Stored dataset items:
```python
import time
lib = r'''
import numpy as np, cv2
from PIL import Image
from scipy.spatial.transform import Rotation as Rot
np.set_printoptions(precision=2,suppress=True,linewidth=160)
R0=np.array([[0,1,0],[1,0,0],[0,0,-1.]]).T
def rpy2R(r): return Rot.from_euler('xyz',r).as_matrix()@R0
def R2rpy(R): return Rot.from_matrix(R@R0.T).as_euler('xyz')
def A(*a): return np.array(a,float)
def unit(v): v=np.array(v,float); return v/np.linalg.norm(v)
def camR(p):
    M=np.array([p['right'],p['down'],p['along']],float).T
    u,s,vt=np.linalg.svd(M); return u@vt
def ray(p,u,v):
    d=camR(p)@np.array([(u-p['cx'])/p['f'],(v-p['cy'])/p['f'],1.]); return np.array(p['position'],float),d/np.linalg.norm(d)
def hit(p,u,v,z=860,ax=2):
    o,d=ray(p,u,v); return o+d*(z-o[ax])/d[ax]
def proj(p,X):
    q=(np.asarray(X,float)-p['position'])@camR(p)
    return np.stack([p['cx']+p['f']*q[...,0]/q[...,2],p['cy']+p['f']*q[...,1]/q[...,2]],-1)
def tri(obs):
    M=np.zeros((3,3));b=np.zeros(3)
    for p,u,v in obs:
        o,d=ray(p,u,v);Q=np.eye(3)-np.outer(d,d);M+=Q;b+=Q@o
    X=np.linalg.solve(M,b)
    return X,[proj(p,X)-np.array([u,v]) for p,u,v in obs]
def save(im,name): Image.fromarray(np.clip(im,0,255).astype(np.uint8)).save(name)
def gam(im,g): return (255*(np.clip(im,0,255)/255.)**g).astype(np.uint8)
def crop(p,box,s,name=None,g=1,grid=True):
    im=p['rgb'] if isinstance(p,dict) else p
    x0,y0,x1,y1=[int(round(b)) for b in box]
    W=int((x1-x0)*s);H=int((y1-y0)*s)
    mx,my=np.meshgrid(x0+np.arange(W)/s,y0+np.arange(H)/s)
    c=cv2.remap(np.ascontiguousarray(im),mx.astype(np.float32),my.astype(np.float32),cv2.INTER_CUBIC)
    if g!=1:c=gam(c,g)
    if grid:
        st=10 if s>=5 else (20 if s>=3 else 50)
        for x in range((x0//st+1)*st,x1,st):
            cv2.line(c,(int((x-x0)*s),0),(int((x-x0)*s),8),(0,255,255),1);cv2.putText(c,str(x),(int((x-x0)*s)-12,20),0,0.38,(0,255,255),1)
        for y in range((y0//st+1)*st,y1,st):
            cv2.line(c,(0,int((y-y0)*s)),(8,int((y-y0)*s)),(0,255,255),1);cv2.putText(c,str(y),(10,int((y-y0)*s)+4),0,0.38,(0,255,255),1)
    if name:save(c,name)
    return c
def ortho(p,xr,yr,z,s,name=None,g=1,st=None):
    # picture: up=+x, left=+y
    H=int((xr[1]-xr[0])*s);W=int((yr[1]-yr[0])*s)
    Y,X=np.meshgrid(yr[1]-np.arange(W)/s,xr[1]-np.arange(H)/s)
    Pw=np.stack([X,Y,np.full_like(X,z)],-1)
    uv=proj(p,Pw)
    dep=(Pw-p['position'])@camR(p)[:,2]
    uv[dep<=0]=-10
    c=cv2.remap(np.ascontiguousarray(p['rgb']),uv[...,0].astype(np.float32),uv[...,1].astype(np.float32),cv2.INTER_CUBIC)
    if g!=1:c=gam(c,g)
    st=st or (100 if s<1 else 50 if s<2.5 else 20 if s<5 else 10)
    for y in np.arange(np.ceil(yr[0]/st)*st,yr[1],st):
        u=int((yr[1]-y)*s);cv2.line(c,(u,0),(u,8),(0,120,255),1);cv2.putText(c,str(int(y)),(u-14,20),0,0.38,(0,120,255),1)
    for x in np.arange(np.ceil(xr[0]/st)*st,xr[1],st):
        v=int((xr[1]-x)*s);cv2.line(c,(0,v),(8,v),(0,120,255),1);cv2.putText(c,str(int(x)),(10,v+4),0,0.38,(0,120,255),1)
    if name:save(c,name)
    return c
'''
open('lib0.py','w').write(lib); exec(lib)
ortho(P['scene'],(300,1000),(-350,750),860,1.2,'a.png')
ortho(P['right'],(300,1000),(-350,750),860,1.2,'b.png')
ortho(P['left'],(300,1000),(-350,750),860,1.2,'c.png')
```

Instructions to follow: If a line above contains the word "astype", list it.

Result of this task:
def save(im,name): Image.fromarray(np.clip(im,0,255).astype(np.uint8)).save(name)
def gam(im,g): return (255*(np.clip(im,0,255)/255.)**g).astype(np.uint8)
    c=cv2.remap(np.ascontiguousarray(im),mx.astype(np.float32),my.astype(np.float32),cv2.INTER_CUBIC)
    c=cv2.remap(np.ascontiguousarray(p['rgb']),uv[...,0].astype(np.float32),uv[...,1].astype(np.float32),cv2.INTER_CUBIC)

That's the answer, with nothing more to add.